Large Analysis Supports Thrombolysis for Stroke — Physician’s First Watch
Large Analysis Supports Thrombolysis for Stroke
By Larry Husten
Edited by Lorenzo Di Francesco, MD, FACP, FHM
A Lancet meta-analysis offers evidence that the use of thrombolysis should be more aggressively pursued across various subgroups of patients with ischemic stroke.
Researchers examined data from nine randomized trials testing alteplase against placebo or open control in nearly 6800 patients. Thrombolysis was more likely to lead to a good stroke outcome, defined as no significant disability at 3 to 6 months, in patients treated within 4.5 hours. In particular, for treatment within 3 hours, 33% of alteplase recipients versus 23% of controls had good outcomes.

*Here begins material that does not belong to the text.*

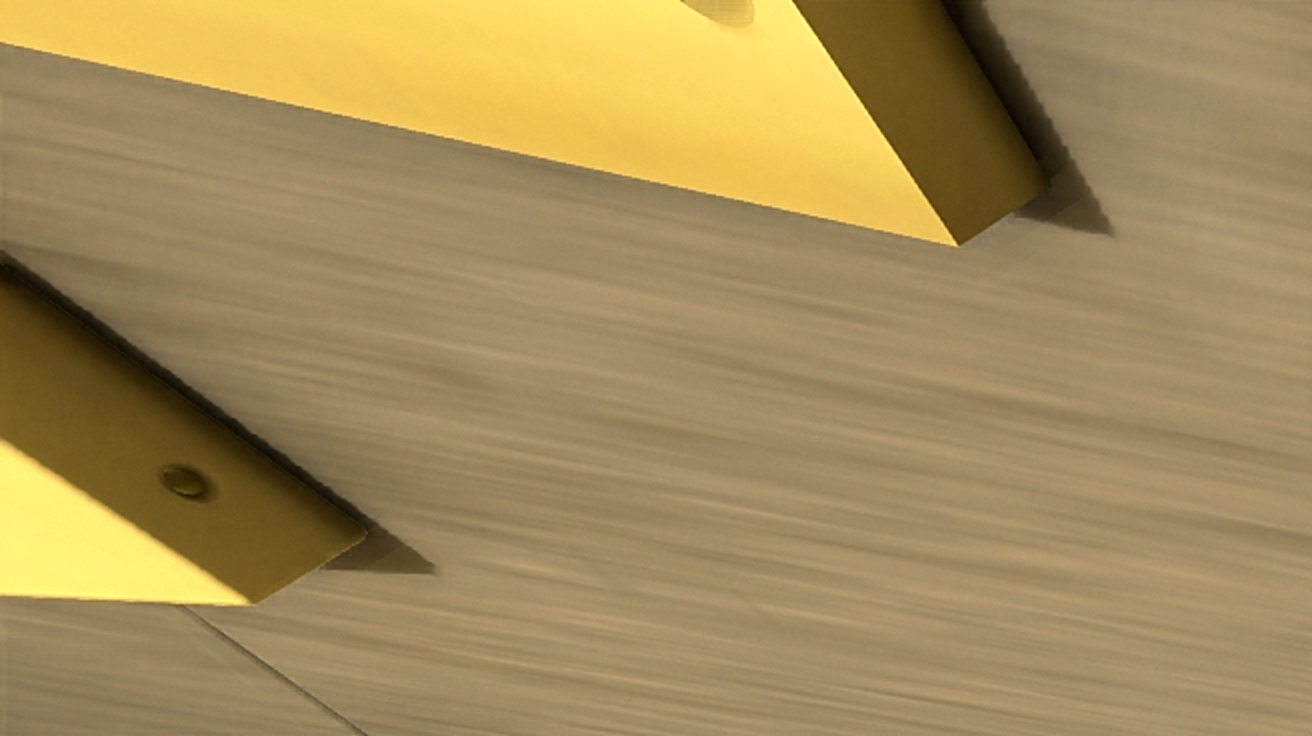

The chief disadvantage to thrombolysis was an early increase in intracranial hemorrhage (ICH), with 2.7% of alteplase recipients and 0.4% of controls having a fatal ICH by day 7. This resulted in a significant increase in early mortality, which was no longer significant at day 90.
Benefit and risk did not vary based on age or stroke severity. Despite the early increase in mortality, the authors concluded that thrombolysis was associated with an average absolute increase in disability-free survival of approximately 10% among patients treated within 3 hours and 5% for those treated between 3 and 4.5 hours.